Die Ärztevertretung sieht das anders. »Für die Ärzte gab es bisher viele Grauzonen, die sie verunsicherten. Vielen war nicht klar, ob palliative Maßnahmen schon Beihilfe zum Suizid darstellten«, sagt Samir Rabbata, Pressesprecher der BÄK. Um die aktive Sterbehilfe gehe es dabei in keinem Fall.
Eine Umfrage der BÄK kam im Sommer vorigen Jahres zu dem Ergebnis, dass 30 Prozent der Ärzte bereit seien, Beihilfe zum Suizid bei Schwerstkranken zu leisten. Für diese wollte die BÄK unter anderem Klarheit schaffen. Doch diese Klarheit ist nur eine vermeintliche. Denn das rechtlich bindende Berufsrecht der Ärzte verbietet die Beihilfe zum Suizid noch immer. Hier wird aller Voraussicht nach erst der Bundesärztetag, der im Mai in Kiel stattfinden wird, für Klarheit sorgen. Die Frage ist auch innerhalb der Ärzteschaft umstritten, eine Änderung des Berufsrechts ist noch keine beschlossene Sache.
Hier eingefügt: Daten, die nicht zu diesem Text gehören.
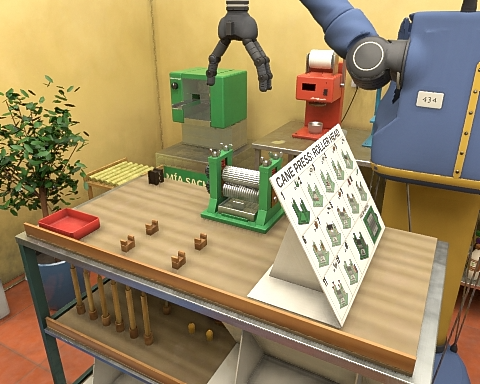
Bis dahin müssen die Ärzte die Frage, wo die Grenze zwischen Assistenz beim Suizid und aktiver Sterbehilfe verläuft, allein beantworten.
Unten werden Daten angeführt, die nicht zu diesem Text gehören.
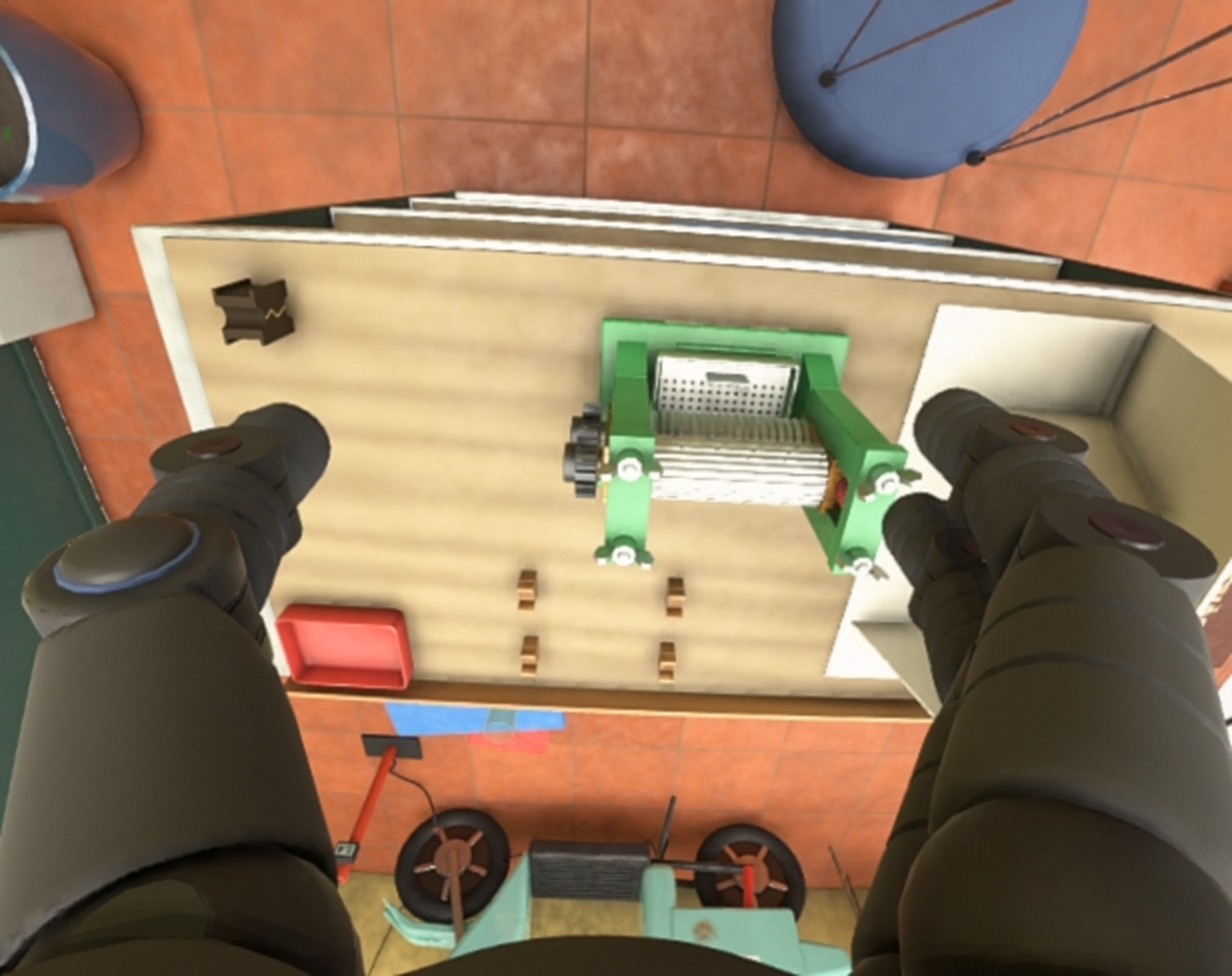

Der Deutschen Hospiz-Stiftung zufolge lenkt diese Diskussion um die Sterbebegleitung ohnehin vom Wesentlichen ab. »267 Milliarden Euro kostet unser Gesundheitssystem jedes Jahr. Für Pflege geben wir aber gerade einmal zehn Prozent aus und für hospizliche palliative Begleitung bleibt ein Tropfen«, beschreibt Eugen Brysch die Problematik. Obwohl die BÄK in ihren Grundsätzen eindeutig davor warnt, »Entscheidungen (…) von wirtschaftlichen Erwägungen abhängig« zu machen, läuft es in der Praxis darauf hinaus. »86 Prozent der Sterbenden in Deutschland, das sind mehrere 100 000 Menschen jährlich, erhalten keine hospizliche Begleitung. Denn die Sterbebegleitung wird miserabel honoriert«, sagt Brysch. Durch die neuerliche Debatte innerhalb der BÄK über Entscheidungsfreiheit wird dieses Missverhältnis im deutschen Gesundheitssystem nur verfestigt. Es führt dazu, dass man sich allmählich von ethischen Grundwerten verabschiedet und als Alternative nur das Sterben anbietet.

So spart man sich den teuren Ausbau der umfassenden palliativen Begleitung für schwerstkranke und sterbende Patienten. Kein Wunder, dass unter dieser Prämisse Länder wie die Niederlande und die Schweiz immer attraktiver werden. Dort ist die aktive Sterbehilfe legal, wenn auch in engen Grenzen. Vielen Patienten erscheint der schnelle Tod im Ausland die bessere Alternative als eine lange Unterversorgung in deutschen Pflegeheimen.